Short Story Structure

David | Jan 7, 2013 min read

I wrapped up a first draft of my next novel in early December, and I decided to make 2013 a year for building my short story skills. I love short stories, but I’m more inclined toward novels and long fiction, I think in part because they’re, well, longer. I like robust stories with full worlds and deep characters.

I write 3-4 shorts a year, which isn’t a lot, and they reflect my inclination toward longer stories. In fact, one of the most common critiques I’ve heard over the years of my short stories is, “This feels like the start to a larger piece.” And truth be told, most of them were, because it’s how I think. Too big, too much.

In prepping for my 2013 focus I began by doing a review of common story structures, convinced I’d missed something peculiar to short stories. Much of what I’ve read over the last month was familiar, but then I came across this older post by Philip Brewer on Story Structure in Short Stories.
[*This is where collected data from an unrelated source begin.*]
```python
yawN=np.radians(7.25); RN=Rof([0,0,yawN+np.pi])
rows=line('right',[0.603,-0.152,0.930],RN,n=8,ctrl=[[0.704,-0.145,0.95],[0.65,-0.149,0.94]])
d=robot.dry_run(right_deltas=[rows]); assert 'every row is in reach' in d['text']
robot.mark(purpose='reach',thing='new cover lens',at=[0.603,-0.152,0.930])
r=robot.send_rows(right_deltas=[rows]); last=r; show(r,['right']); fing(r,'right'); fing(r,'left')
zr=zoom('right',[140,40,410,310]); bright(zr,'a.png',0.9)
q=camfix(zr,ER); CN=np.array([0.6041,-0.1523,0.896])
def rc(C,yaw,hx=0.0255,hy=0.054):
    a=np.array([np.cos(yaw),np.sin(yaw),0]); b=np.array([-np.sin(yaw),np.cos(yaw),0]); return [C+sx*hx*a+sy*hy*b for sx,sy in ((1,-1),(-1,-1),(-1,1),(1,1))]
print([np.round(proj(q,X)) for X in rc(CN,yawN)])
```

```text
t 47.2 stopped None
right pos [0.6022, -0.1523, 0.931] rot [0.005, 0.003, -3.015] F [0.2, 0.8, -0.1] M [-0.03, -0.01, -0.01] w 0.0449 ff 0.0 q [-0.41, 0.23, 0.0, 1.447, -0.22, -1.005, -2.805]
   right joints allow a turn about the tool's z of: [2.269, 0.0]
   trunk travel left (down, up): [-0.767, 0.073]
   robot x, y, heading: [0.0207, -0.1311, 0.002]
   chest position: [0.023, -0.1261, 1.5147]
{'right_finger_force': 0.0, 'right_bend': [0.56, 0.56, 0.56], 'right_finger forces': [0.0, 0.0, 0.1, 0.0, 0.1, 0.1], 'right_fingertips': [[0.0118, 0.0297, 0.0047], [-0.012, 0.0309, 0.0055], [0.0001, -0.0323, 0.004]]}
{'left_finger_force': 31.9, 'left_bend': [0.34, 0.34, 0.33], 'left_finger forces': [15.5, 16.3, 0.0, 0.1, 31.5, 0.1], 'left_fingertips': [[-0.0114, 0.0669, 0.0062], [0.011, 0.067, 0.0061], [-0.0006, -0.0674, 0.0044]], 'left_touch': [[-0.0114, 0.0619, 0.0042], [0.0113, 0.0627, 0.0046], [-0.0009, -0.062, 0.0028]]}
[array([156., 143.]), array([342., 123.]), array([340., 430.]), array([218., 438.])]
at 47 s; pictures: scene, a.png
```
Like Philip, I’m no stranger to story structure. I’ve attended several courses and read a few books on the subject. I still have notes from a wonderful lecture on Conflict, Plot, and Scene by Timons Esaias, in which he provided a classic structure for use to help a writer get started. You might recognize this as a common structure for fairy tales:

  1. A Person
  2. In a Place
  3. With a Problem
  4. Protagonist Strives & Fails
  5. Protagonist Strives & Fails
  6. Protagonist Strives & Succeeds (or Fails)
  7. Resolution

It’s a valuable structure, but with my approach to storytelling I’m looking at easily 5K words. This isn’t a problem with the structure, it’s a problem with my thinking, and until I read Philip Brewer’s post I was convinced I’d never quite get it.

Philip has this to say:

…short stories tend to have parts of the structure pared down: Not all steps are shown in full-blown scenes. It is important that the steps “take place” in the context of the story—that’s what makes it a story. But it isn’t necessary to show each step. It is enough simply to mention them. In fact, it can be enough simply to imply them.

I’ve heard this before, or something similar. A lot can and should be implied in a short story. My problem is in figuring out what can be implied and what’s essential. I can see this struggle as I look back over my work. But it’s what Philip says later that cracked it for me. An honest-to-god short story structure that makes sense to me:

It was less important to me to learn the answer to my first question, about the structure of a successful short story, once I understood how those structures relate to “complete” stories: I could now build up my own successful structures. But, as it happened, Geoffrey A. Landis had a pretty good description of the essential core of a short story. A story needs to:

  1. Require the character to make a choice,
  2. show that choice by actions, and
  3. those actions must have consequences.

I put this to the test in December as I was working on a short targeted at a specific anthology. I won’t know if the story’s been accepted for a few months, but for this first pass I was more interested in whether the structure helped me tell the story rather than whether it helped me sell the story.

It worked. I managed to write a first draft in a few hours, which for me is record time as I generally feel the need to throw everything in up front and edit out later. But this time, those three essentials kept me so focused on what needed to be there that I found myself naturally implying parts that I normally would have tried to include.

I now have a good model to help me move forward through the year. By no means would I say this is a universal model, but it’s workable and practical:

A short story must imply a full story structure while demonstrating a character’s relevant decision and that decision’s consequences.

Hopefully this will help another writer struggling with the same issue. And thanks to Philip for his brief yet insightful post.